For a start, you have to click something on the extememe left and then move all the way across to the extreme right, just to toggle a check box, which breaks just about every UI rule in the book!
Oh, come on! I can think of all sorts of examples of this in many apps. For instance in Mail the mailbox-search field is at the right edge of the toolbar, while the controls to select which mailbox to search in are on the left. It’s a common design to have a source list/outline on the left of the window and an inspector view on the right.
Yes, mail suffers from the same thing - guess who both apps were written by! lol
It would be lovely if every control in an app could be put right next to every other control that it ever interacted with, but basic 2D geometry makes that impossible. :)
The whole design is PANELA-WorkSpace-PANELB, if it were PANELA-PANEL-B-wortkspace, they would be nearer automatically.
You’re right it is impossible to put every control next to every other control if everything is in the same window!!!
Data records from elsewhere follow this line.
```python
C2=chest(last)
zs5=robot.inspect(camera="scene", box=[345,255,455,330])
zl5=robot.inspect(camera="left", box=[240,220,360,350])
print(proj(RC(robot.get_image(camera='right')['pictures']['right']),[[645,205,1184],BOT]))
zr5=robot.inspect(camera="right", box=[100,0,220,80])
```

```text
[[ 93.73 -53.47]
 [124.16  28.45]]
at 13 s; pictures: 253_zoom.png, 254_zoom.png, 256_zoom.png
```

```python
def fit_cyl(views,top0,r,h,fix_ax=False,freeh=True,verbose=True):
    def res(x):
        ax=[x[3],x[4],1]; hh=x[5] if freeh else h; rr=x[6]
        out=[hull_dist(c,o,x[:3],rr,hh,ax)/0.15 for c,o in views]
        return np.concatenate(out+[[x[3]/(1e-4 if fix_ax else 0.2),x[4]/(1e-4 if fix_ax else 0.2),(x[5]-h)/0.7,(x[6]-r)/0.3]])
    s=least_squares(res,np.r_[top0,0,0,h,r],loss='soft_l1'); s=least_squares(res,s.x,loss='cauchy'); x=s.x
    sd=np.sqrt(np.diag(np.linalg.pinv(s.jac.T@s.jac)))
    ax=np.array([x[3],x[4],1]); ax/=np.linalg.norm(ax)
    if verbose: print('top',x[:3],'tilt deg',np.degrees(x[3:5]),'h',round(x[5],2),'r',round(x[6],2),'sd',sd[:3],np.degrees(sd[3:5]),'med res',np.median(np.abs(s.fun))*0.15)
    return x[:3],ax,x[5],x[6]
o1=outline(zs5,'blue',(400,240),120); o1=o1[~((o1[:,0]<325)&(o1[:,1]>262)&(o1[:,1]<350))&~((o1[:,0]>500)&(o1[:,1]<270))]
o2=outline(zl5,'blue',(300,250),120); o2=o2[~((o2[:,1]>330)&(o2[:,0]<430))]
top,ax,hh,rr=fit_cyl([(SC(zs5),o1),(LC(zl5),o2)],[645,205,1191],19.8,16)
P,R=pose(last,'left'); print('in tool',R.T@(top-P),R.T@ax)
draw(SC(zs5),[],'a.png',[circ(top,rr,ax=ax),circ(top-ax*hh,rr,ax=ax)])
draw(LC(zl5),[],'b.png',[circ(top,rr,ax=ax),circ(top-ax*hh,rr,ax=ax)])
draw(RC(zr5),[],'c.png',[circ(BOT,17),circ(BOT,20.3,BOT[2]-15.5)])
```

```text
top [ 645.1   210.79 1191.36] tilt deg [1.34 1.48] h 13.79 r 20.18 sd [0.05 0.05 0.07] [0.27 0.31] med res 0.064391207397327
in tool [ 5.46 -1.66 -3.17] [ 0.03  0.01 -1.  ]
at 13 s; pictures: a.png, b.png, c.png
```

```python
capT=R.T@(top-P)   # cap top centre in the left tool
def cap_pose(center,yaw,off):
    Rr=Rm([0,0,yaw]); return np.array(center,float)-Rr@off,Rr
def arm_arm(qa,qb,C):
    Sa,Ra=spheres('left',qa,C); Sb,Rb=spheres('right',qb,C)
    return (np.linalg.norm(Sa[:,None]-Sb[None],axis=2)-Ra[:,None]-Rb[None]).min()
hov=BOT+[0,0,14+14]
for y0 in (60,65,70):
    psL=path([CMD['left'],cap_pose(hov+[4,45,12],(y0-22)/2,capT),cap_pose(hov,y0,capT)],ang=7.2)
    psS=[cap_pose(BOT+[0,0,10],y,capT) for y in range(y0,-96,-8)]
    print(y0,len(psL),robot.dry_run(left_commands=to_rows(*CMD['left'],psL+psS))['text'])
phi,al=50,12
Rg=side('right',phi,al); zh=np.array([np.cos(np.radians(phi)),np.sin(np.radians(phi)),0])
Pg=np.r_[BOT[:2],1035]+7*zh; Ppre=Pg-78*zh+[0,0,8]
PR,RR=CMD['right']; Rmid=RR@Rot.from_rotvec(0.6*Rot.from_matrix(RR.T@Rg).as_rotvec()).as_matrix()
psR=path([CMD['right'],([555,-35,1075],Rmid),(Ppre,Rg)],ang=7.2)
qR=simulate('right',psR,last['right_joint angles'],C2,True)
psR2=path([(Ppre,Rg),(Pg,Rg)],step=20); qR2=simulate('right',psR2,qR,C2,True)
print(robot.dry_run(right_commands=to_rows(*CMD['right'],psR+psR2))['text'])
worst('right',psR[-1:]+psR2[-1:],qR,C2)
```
In the XCode case, you have a File list Panel on the left, then the source file or whatever in the middle and a Utilities/Properties Panel on the right. If the properties panel opened in a separate window and it remembered it’s position, then you could move it where ever you wanted it, so you could have every control you need right now next to every other control you need right now or at least a lot closer! Which is what we had originally!
If you could just move the two panels on the left and right to where you wanted them horizontally within the window, you could at least position things so they are a lot nearer to each other when you needed to for the task in hand!
The (lack) of UI design in XCode 5 is shocking, why they don’t employ a really good UI designer rather than leaving it up to the whim of developers is beyond me.
No, the UI of Apple apps is NEVER left up to the developers. There are always UI designers involved.
Obviosuly not very good ones in this case! lol
I worked on OS X apps at Apple for years (2000–2007), though not on Xcode. Sometimes I disagreed with the designers’ decisions because they were prioritizing aesthetics over functionality, and sometimes they didn’t understand the usage of the app as well as I did, but they were very much involved. Often with veto power.
Agreed! QuickTime Player was a good example of this!
I have a sinking feeling we’re about to see yet another flame war about Xcode’s UI. Please don’t go there, folks, not again. Or before you play back-seat driver, show us the amazing and perfect application UI’s _you’ve_ designed.
Don’t want a flame war and don’t take part in them, but really it doesn’t take a degree in applied metaphysics to point out a bad UI.